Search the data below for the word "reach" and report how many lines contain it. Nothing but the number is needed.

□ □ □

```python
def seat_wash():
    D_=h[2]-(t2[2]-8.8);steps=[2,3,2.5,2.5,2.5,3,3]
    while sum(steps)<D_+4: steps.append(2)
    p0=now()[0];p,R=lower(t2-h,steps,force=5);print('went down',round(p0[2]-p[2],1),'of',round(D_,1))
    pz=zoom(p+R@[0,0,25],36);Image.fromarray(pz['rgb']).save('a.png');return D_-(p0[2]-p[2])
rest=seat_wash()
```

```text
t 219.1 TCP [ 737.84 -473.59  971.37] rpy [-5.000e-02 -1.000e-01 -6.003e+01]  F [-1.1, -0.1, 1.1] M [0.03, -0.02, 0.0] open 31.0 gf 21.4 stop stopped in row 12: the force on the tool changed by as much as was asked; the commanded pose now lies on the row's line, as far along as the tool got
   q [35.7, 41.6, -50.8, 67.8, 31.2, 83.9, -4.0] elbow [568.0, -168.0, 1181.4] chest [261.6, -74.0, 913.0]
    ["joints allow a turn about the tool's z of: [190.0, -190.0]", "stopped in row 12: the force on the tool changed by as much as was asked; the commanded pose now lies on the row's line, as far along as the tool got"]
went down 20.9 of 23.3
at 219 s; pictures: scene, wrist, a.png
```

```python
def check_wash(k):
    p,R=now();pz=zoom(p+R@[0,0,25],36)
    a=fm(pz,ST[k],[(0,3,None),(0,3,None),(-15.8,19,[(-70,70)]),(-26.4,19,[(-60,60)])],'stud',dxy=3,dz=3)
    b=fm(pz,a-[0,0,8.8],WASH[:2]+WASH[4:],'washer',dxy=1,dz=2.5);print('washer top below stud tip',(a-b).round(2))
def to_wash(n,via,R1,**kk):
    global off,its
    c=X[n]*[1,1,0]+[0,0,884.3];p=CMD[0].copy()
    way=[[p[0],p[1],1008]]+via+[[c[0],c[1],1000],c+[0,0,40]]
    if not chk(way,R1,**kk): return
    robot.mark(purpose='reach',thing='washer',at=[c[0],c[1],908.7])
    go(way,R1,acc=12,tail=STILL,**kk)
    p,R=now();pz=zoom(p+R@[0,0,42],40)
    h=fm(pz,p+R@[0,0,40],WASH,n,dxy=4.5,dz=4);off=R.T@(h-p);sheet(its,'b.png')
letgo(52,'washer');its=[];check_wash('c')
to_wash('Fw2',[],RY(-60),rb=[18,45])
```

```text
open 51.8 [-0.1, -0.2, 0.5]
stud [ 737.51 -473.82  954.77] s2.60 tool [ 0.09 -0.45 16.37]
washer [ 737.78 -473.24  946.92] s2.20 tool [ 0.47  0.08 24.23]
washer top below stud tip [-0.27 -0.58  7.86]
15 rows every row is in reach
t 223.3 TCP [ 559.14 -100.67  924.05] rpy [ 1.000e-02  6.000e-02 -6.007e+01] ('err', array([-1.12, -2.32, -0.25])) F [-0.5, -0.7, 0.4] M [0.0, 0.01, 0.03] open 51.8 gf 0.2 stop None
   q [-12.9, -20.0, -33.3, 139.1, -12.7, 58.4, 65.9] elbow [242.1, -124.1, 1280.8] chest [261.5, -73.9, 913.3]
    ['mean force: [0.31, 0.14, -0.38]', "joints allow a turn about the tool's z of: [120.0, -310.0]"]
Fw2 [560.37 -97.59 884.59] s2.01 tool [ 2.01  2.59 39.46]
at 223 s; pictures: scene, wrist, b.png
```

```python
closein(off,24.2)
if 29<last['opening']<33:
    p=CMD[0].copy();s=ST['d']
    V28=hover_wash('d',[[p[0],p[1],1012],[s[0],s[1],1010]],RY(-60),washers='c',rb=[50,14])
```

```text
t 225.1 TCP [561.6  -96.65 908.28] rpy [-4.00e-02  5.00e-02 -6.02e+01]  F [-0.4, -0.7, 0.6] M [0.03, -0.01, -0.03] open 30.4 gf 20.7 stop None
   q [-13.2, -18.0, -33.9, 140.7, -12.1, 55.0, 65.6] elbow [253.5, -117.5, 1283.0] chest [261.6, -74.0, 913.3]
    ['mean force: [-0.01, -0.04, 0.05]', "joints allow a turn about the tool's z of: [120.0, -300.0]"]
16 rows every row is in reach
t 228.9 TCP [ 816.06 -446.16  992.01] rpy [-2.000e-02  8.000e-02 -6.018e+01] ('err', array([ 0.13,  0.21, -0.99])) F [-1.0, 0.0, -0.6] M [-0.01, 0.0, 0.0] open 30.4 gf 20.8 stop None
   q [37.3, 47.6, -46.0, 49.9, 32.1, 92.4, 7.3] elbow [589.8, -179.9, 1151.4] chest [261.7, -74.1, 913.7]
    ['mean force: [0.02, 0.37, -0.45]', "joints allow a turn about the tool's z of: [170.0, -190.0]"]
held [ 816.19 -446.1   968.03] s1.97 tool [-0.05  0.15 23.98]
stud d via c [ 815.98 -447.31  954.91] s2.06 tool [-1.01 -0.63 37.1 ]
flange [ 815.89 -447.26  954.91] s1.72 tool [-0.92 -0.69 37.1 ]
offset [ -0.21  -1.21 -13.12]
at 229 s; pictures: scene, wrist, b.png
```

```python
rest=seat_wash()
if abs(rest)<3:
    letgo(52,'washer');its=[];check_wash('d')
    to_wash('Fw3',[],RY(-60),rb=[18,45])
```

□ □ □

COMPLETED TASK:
3